Increasing evidence shows that anthropogenic climate change is affecting biodiversity. Reducing or stabilizing greenhouse gas emissions may slow global warming, but past emissions will continue to contribute to further unavoidable warming for more than a century. With obvious signs of difficulties in achieving effective mitigation worldwide in the short term at least, sound scientific predictions of future impacts on biodiversity will be required to guide conservation planning and adaptation. This is especially true in Mediterranean type ecosystems that are projected to be among the most significantly affected by anthropogenic climate change, and show the highest levels of confidence in rainfall projections. Multiple methods are available for projecting the consequences of climate change on the main unit of interest - the species - with each method having strengths and weaknesses. Species distribution models (SDMs) are increasingly applied for forecasting climate change impacts on species geographic ranges. Aggregation of models for different species allows inferences of impacts on biodiversity, though excluding the effects of species interactions. The modelling approach is based on several further assumptions and projections and should be treated cautiously. In the absence of comparable approaches that address large numbers of species, SDMs remain valuable in estimating the vulnerability of species.
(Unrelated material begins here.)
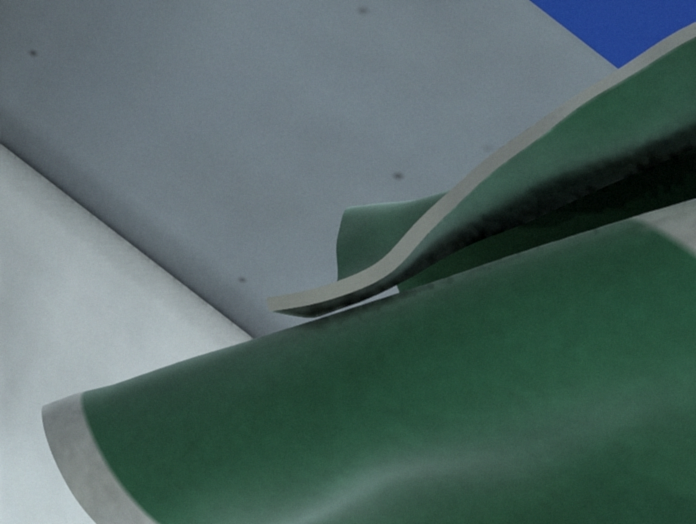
In this review we discuss the application of SDMs in predicting the impacts of climate change on biodiversity with special reference to the species-rich South West Australian Floristic Region and South African Cape Floristic Region. We discuss the advantages and challenges in applying SDMs in biodiverse regions with high levels of endemicity, and how a similar biogeographical history in both regions may assist us in understanding their vulnerability to climate change. We suggest how the process of predicting the impacts of climate change on biodiversity with SDMs can be improved and emphasize the role of field monitoring and experiments in validating the predictions of SDMs.